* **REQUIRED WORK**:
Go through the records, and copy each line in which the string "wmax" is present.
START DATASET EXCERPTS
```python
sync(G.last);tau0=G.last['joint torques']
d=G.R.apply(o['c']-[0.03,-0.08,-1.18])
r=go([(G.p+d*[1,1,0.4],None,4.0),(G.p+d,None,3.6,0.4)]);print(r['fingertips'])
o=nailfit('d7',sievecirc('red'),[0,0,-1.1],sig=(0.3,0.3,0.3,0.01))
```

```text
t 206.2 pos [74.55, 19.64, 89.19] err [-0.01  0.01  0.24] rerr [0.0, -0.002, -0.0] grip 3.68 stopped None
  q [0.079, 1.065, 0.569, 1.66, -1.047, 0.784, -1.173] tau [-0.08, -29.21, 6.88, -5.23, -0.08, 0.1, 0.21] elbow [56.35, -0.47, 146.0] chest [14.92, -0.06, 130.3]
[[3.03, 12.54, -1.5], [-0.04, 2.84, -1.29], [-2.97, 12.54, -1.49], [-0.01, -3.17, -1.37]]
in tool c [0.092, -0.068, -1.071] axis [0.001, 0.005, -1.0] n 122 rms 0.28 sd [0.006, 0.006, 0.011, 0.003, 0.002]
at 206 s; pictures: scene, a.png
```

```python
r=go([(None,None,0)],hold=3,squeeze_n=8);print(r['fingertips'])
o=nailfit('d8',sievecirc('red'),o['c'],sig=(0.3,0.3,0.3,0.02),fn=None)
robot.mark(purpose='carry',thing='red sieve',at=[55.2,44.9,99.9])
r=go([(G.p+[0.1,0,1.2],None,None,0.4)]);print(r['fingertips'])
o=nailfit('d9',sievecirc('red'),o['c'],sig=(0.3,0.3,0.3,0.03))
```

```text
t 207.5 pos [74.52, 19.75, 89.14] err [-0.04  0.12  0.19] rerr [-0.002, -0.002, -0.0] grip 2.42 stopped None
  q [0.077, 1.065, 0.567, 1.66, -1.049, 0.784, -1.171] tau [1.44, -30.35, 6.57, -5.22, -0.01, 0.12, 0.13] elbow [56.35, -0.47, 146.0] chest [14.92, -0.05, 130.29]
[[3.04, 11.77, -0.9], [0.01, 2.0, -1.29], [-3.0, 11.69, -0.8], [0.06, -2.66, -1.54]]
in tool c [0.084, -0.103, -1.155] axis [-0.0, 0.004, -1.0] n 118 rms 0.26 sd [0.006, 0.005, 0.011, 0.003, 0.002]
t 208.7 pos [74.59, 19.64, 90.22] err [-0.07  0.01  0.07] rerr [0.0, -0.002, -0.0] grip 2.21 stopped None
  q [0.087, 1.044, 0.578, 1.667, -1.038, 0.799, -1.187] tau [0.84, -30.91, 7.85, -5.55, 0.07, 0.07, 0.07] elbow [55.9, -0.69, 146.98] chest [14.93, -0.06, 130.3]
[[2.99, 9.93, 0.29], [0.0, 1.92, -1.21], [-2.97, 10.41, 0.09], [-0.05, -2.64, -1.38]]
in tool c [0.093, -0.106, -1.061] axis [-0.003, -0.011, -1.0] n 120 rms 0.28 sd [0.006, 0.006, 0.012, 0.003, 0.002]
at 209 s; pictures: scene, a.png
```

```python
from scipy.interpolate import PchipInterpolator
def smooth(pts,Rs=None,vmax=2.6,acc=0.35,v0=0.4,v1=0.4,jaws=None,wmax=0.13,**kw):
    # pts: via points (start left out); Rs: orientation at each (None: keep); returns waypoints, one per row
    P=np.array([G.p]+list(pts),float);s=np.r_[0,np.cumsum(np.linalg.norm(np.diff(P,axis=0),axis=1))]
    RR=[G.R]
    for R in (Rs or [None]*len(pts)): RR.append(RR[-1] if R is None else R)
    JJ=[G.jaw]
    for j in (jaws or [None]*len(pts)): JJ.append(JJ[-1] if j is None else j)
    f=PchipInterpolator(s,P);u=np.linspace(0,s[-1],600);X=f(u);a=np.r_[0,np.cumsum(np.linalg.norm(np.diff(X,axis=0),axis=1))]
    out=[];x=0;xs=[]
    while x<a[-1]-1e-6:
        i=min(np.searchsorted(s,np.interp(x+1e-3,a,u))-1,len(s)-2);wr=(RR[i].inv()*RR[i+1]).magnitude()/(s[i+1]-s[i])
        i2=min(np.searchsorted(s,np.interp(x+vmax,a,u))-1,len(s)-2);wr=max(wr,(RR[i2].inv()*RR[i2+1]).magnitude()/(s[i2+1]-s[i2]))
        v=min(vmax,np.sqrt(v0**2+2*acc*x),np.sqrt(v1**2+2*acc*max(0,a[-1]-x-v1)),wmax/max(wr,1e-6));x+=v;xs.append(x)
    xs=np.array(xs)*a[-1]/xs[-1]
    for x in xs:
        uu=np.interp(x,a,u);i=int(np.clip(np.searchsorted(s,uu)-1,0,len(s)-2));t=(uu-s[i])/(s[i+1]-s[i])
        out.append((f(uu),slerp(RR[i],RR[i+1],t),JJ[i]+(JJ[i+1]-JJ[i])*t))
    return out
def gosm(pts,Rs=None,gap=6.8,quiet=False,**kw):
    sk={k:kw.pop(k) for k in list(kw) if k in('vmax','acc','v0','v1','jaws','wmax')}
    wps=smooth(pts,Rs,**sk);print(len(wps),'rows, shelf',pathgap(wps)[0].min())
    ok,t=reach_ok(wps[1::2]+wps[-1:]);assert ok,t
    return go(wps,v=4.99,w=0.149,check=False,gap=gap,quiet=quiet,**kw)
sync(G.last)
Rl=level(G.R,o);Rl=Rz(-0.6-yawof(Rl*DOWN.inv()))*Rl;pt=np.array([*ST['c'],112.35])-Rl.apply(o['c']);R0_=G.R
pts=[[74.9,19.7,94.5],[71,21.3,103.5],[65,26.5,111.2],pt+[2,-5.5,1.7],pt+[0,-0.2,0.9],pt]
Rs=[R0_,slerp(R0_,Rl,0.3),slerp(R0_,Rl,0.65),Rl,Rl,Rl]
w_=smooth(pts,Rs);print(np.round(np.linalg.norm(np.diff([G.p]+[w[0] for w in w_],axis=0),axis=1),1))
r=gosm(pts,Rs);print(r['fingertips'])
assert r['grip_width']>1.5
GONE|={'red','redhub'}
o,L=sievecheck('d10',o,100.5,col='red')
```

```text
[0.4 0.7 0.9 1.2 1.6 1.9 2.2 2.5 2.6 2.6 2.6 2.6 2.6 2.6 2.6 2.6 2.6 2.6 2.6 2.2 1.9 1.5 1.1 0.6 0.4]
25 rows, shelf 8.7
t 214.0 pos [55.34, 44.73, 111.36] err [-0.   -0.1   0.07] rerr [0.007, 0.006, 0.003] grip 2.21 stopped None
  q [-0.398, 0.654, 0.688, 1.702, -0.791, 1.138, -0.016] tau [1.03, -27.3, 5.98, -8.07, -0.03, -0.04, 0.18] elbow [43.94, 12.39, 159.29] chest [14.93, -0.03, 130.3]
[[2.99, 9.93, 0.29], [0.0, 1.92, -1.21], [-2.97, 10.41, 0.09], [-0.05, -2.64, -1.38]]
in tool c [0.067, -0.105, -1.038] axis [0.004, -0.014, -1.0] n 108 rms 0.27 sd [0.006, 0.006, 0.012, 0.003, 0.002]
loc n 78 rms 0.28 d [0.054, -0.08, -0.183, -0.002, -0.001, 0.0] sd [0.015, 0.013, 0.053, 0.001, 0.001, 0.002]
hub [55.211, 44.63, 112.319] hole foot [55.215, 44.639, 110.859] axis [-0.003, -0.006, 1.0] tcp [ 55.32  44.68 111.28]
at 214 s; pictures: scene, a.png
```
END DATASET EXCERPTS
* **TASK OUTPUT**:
def smooth(pts,Rs=None,vmax=2.6,acc=0.35,v0=0.4,v1=0.4,jaws=None,wmax=0.13,**kw):
        v=min(vmax,np.sqrt(v0**2+2*acc*x),np.sqrt(v1**2+2*acc*max(0,a[-1]-x-v1)),wmax/max(wr,1e-6));x+=v;xs.append(x)
    sk={k:kw.pop(k) for k in list(kw) if k in('vmax','acc','v0','v1','jaws','wmax')}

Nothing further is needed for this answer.